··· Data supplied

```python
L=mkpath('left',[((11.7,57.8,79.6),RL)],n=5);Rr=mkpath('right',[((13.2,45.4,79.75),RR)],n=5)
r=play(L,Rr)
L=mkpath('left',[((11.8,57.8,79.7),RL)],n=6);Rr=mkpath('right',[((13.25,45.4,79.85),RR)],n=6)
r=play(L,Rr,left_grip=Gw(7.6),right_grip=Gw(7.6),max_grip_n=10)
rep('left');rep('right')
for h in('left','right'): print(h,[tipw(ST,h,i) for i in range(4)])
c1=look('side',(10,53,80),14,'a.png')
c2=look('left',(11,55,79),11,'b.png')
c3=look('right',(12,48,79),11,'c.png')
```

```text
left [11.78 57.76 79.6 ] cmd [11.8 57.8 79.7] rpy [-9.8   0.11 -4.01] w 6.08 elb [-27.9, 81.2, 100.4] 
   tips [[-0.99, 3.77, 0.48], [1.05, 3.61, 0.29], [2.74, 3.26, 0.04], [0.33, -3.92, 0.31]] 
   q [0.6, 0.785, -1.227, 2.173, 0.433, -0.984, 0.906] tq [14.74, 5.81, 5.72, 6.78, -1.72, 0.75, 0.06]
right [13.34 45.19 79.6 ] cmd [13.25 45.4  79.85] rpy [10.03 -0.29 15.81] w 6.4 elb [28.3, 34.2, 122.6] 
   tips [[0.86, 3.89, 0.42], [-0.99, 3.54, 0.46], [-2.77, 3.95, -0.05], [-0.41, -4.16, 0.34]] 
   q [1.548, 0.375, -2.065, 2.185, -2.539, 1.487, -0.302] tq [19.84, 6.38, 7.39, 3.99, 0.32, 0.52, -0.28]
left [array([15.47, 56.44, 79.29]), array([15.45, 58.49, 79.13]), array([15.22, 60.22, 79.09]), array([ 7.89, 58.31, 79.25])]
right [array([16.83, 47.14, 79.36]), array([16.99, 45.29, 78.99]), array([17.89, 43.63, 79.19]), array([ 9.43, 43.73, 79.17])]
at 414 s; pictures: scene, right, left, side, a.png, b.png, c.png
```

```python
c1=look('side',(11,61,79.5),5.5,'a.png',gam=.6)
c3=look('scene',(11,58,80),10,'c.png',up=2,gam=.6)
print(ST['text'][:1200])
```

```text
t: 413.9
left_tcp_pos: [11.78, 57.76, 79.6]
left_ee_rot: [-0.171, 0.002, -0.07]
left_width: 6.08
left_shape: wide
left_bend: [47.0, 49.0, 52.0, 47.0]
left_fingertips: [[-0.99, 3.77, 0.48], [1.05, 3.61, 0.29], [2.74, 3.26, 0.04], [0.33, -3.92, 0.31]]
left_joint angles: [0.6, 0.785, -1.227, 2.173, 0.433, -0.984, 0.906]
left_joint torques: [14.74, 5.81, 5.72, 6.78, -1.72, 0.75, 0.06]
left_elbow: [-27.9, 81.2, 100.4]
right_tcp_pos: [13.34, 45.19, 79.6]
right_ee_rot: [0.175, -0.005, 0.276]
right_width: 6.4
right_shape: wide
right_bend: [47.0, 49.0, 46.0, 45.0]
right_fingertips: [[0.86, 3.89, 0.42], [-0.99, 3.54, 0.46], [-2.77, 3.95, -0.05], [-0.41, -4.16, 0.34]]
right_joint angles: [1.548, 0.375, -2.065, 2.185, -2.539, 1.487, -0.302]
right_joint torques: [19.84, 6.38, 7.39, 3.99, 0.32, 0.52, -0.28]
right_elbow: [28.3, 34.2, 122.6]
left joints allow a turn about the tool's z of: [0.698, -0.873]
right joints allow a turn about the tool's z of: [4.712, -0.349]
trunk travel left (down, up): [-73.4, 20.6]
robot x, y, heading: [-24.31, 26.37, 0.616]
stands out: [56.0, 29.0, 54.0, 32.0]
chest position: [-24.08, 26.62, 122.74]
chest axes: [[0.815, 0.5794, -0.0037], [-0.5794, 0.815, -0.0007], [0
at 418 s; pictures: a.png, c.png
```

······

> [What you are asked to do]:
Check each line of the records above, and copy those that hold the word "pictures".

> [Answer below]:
at 414 s; pictures: scene, right, left, side, a.png, b.png, c.png
at 418 s; pictures: a.png, c.png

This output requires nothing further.